Tradition · Stregheria

Origins & history

Leland received the manuscript he published as Aradia from Maddalena (probably Maddalena Talenti) in 1897. He framed the material as the surviving scripture of a peasant witch-cult dating to the late medieval or early modern period, organised in opposition to feudal and clerical authority, and worshipping Diana and Aradia.

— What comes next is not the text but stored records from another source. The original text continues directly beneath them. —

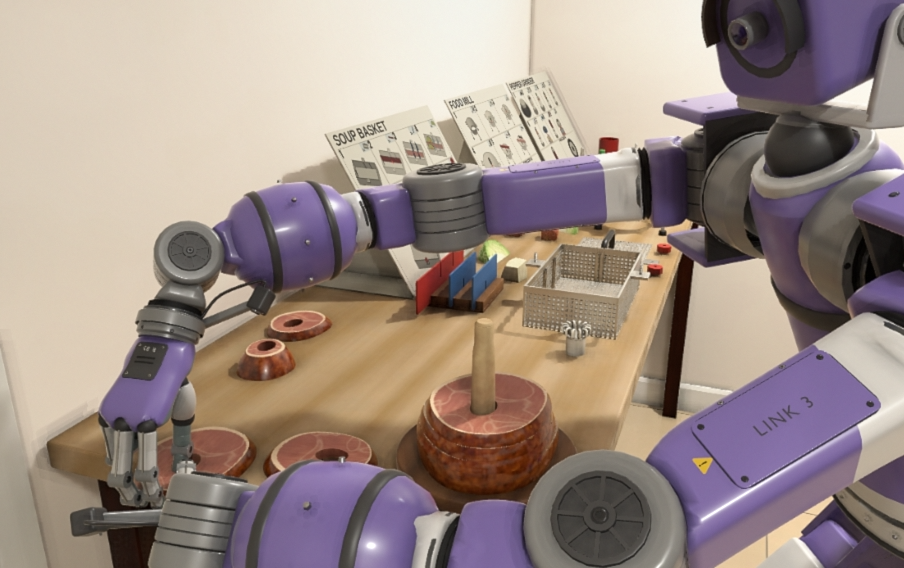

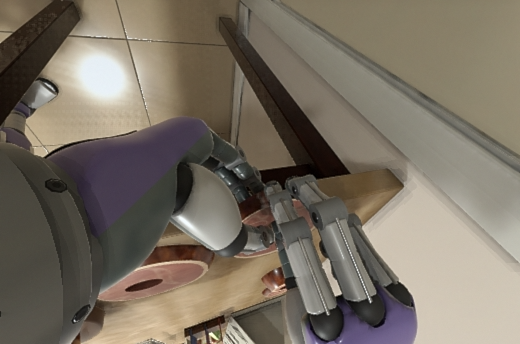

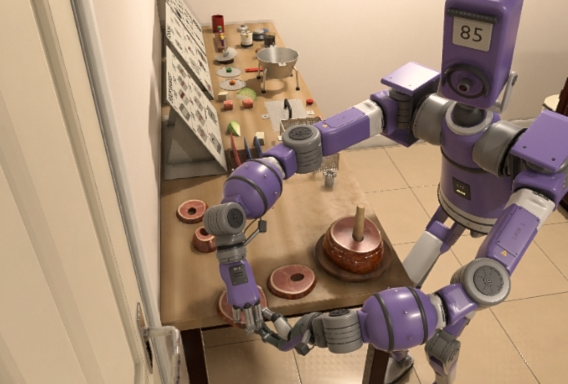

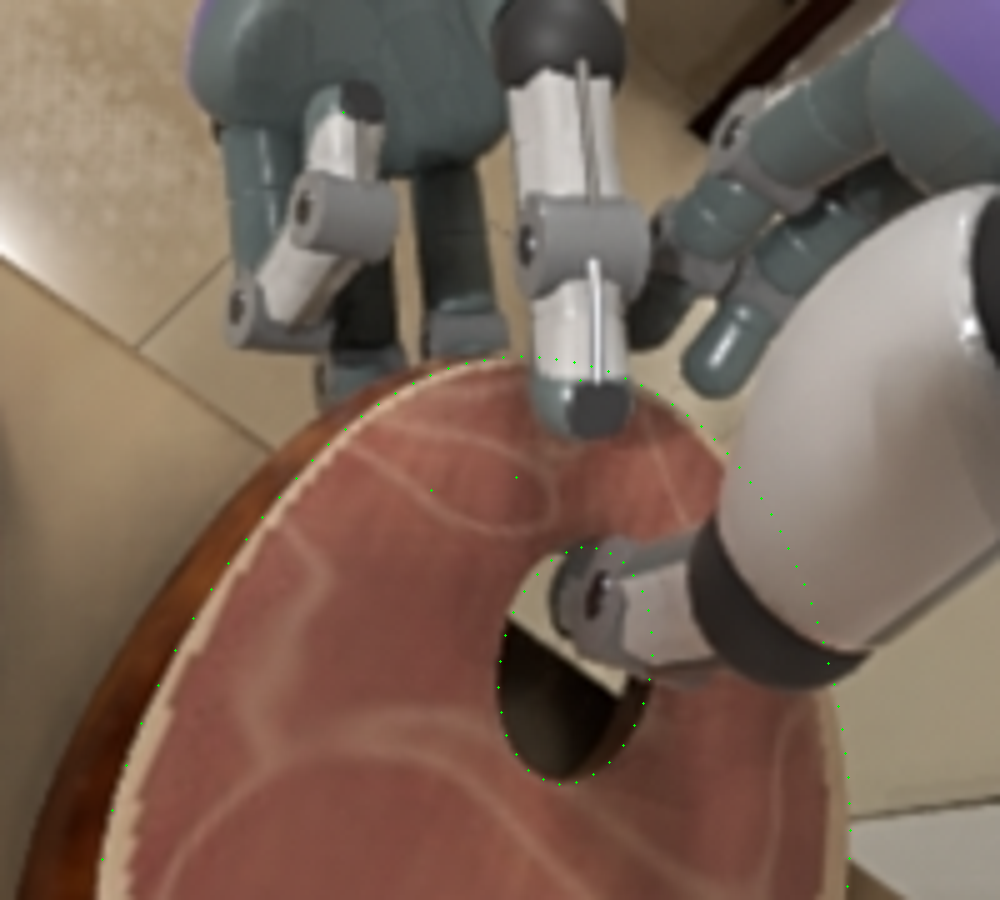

The text’s historicity is contested: modern scholarship generally accepts that Leland did receive material from a real informant but treats the resulting book as a nineteenth-century synthesis — possibly Leland’s, possibly Maddalena’s, possibly both — rather than as the surviving text of a continuous pre-Christian religion.

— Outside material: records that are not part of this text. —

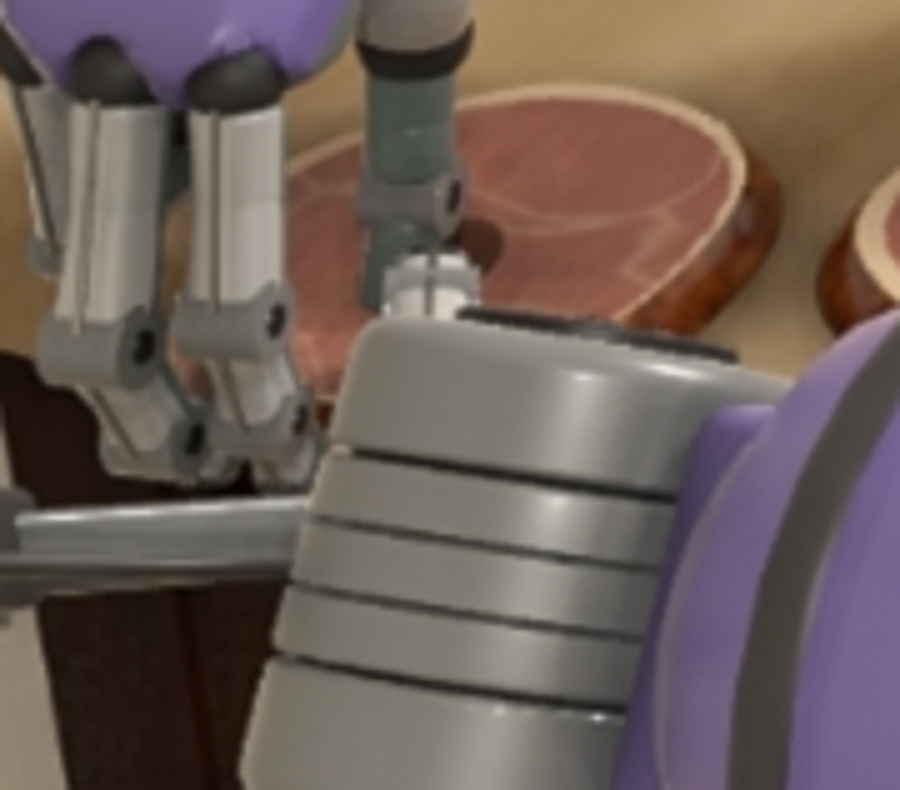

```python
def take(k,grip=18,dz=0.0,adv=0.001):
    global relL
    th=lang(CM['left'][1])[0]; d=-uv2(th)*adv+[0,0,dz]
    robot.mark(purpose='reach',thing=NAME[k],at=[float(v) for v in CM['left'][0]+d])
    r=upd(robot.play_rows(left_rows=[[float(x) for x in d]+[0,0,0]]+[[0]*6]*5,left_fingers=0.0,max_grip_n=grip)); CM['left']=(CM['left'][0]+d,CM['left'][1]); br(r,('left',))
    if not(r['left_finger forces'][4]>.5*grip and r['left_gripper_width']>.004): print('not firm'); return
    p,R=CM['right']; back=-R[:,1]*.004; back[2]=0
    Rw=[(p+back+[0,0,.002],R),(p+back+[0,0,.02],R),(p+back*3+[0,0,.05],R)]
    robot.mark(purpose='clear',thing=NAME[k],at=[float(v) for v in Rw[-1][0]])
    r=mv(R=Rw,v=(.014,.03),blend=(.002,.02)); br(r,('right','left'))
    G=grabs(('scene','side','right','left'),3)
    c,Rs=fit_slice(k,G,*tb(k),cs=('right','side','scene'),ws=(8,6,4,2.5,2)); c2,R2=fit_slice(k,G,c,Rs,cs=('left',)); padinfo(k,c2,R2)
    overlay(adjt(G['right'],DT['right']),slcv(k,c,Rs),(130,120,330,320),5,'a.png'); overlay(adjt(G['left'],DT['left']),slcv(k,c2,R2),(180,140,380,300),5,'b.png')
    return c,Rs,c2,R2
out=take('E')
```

Modern Stregheria as a coherent practised tradition dates principally to the 1980s and 1990s, when Raven Grimassi’s books — beginning with Ways of the Strega (1995, later reissued as Italian Witchcraft) and continuing through Hereditary Witchcraft (1999) and Stregheria: The Old Religion of Southern Europe (2000) — established the framework most widely identified with the term today. Grimassi presented his work as both a continuation of Italian family witchcraft (the vecchia famiglia) into which he claimed initiation and a public reconstruction of the older Aradian tradition.

Several other modern Italian-American witchcraft currents exist alongside or in distinction from Grimassi’s work, including the Sicilian Strega tradition associated with Lori Bruno and the Arician Tradition founded by Grimassi in the early 1980s.